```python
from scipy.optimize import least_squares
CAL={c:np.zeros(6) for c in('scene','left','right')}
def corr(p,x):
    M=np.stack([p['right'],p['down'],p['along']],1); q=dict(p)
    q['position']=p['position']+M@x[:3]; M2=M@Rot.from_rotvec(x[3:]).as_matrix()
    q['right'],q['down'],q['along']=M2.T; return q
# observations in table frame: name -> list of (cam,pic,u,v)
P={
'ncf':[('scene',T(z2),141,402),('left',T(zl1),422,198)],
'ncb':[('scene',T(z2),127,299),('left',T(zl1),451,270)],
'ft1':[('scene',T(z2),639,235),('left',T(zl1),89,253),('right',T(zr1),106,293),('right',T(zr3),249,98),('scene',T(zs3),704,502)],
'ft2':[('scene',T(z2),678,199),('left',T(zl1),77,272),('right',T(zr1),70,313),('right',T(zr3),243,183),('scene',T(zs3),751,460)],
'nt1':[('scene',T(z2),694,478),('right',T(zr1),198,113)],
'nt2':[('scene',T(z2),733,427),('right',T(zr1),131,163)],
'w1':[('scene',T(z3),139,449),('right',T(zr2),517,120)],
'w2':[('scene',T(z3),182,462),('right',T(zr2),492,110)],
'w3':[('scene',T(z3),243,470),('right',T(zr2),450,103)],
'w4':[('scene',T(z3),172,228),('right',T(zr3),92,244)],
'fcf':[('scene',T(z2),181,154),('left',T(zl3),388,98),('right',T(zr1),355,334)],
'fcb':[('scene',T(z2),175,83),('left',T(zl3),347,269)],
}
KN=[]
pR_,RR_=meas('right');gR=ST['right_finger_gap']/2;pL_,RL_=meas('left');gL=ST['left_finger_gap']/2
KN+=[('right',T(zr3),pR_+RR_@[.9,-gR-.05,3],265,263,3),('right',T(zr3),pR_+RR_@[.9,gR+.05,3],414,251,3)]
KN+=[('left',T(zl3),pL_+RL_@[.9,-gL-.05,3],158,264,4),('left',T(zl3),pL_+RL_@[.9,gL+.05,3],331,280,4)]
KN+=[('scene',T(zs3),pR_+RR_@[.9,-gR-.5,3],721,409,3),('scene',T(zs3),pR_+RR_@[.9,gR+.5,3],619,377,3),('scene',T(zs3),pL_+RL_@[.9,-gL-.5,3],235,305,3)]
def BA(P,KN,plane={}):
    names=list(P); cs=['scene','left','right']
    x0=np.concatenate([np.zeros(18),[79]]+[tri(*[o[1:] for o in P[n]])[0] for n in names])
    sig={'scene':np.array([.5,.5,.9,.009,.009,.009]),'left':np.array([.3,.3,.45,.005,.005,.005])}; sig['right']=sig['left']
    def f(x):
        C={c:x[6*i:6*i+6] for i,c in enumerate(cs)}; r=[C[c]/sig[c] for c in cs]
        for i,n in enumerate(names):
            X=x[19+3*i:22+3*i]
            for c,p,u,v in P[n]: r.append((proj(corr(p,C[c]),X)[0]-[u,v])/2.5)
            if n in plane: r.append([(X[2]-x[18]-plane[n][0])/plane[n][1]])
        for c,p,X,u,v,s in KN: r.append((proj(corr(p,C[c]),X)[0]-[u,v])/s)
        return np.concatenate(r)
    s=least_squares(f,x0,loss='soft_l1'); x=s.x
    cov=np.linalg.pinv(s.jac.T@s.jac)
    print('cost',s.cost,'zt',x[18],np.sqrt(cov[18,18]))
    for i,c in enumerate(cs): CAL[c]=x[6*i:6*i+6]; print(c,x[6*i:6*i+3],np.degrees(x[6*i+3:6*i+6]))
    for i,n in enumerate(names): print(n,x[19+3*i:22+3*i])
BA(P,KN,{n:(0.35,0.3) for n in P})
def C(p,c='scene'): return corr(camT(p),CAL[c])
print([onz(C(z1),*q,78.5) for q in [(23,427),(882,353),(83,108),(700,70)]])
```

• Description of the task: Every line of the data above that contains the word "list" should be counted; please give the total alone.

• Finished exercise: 2